Connaissez-vous Tina Modotti ? Maintenant, oui.
Poster un commentaire26 novembre 2014 par Julie Curien
Je sens […] que le problème de la vie affecte le problème de l’art…
Dans mon cas, la vie lutte sans cesse pour être la plus forte.
Et naturellement l’art en souffre.
Déjà, le titre : pas Tina, non… Tinísima ! Surnom… superlatif, voire affectueux, laudatif ? Mais qui se cache donc sous ce prénom-sobriquet ? La journaliste et écrivain(e) mexicaine Elena Poniatowska, née à Paris en 1932, nous le révèle dans un captivant pavé de 800 pages, disponible en langue française grâce aux éditions L’atinoir qui en publient en 2014 une traduction signée Jacques Aubergy et Marie Cordoba.
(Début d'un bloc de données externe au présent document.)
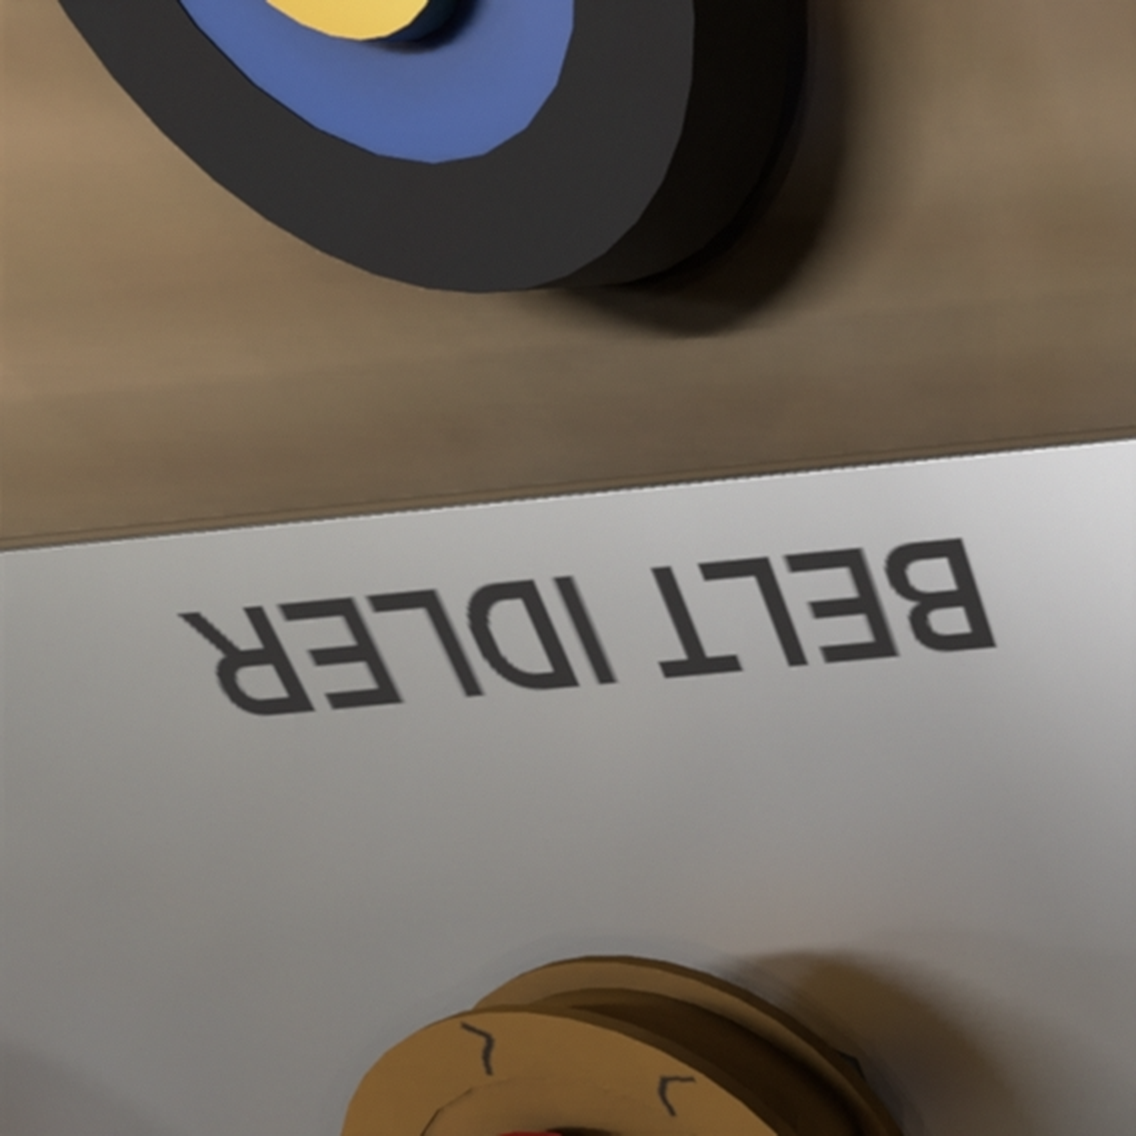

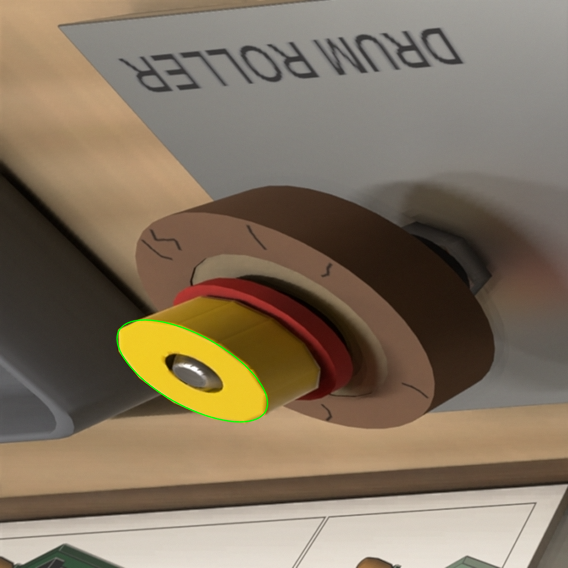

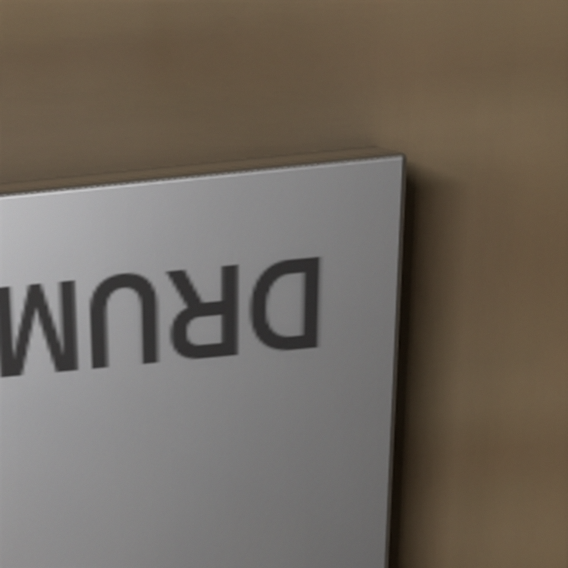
Au gré de ce journal presque chronologique est déroulée l’histoire d’une photographe et communiste italienne passionnée aka engagée, Tina Modotti, qui a passé sa vie aux quatre coins du monde.
Née en Italie en 1896, elle émigre aux Etats-Unis avec ses parents et fratrie pour fuir la misère propice à l’apparition du fascisme ; elle intègre un cercle d’intellectuels bohèmes, rencontrant son maître d’arts, Edward Weston, avec lequel elle part apprendre la photographie sur les terres fertiles du moment : le Mexique post-révolutionnaire des années 1920, « phare » de l’Amérique latine !
Mexico : une révélation artistique et politique, tant et si bien qu’Elena Poniatowska choisit cette ville pour ouvrir comme pour clore ce roman biographique. Tout y semble possible & tous y voient la vie en grand, à l’instar des fresques muralistes de Diego Rivera, maintenant proche du couple photographe. Les photographies de Tina, fascinée par ce terreau, sortent du formalisme pour épouser les conditions de vie locales, mais aussi mettre en perspective le Mexique d’aujourd’hui à la lumière de ses origines, notamment précolombiennes.
L’amour des hommes et de l’art guidant ses pas, Tina découvre, toujours au Mexique, l’engagement politique au sein du parti communiste, grâce à son nouvel amant. Une nouvelle ère s’ouvre, constituant pour le lecteur un éclairage édifiant sur la politique des années 1920-1940 en Amérique latine, mais aussi dans l’ensemble du monde occidental. Tina photographie pour la presse du parti, participe / organise des réunions… L’amour n’a pas dit son dernier mot : elle tombe sous le charme absolu d’un jeune révolutionnaire cubain en exil, Julio Antonio Mella, qui meurt d’un crime politique dont elle subira une enquête orientée virant à l’harcèlement… et la condamnant à son tour à l’exil. Les attaques portaient notamment sur sa vie privée, aka l’«immoralité» de ses relations amoureuses et la sensualité déplacée de ses expressions… ! Avec cet événement tragique, une partie d’elle semble (déjà) morte. Quand elle quitte Mexico, elle n’emporte quasiment rien avec elle ; elle laisse notamment à un photographe en devenir, Manuel Álvarez Bravo, du matériel et des photos.
Direction l’Europe : l’Allemagne du début des années 1930, avant, elle l’espère, de retourner en Italie. Trêve de rêve : elle est aussi recherchée en Italie, en tant qu’ennemie du fascisme. Elle est sauvée par son compatriote, ami et dernier amant, Vittorio Vidali, agent soviétique, aux côtés desquelles elle oublie l’art pour se consacrer à corps perdu à la cause politique, au même titre que lui. Depuis Moscou, ils enchaînent séparément, et parfois ensemble, les missions périlleuses, dont la plus marquante est certainement leur participation à la guerre d’Espagne, où Tina aide les familles des prisonniers politiques.
Une horreur, qui se solde par une défaite, Tina et Vittorio repartent pour l’Amérique, et échouent dans un Mexico qui a également perdu de son effervescence. Tina n’est plus que l’ombre d’elle-même : elle n’a plus d’identité, n’est plus artiste… ni communiste, dans la mesure où elle désapprouve le pacte germano-soviétique. Elle meurt en 1942, à l’âge de 45 ans, d’une crise cardiaque.
Un ouvrage instructif, bien écrit & traduit, dressant le portrait d’une femme d’exception, ayant vécu au cœur des événements marquants du XXème siècle. Je répète : un roman captivant.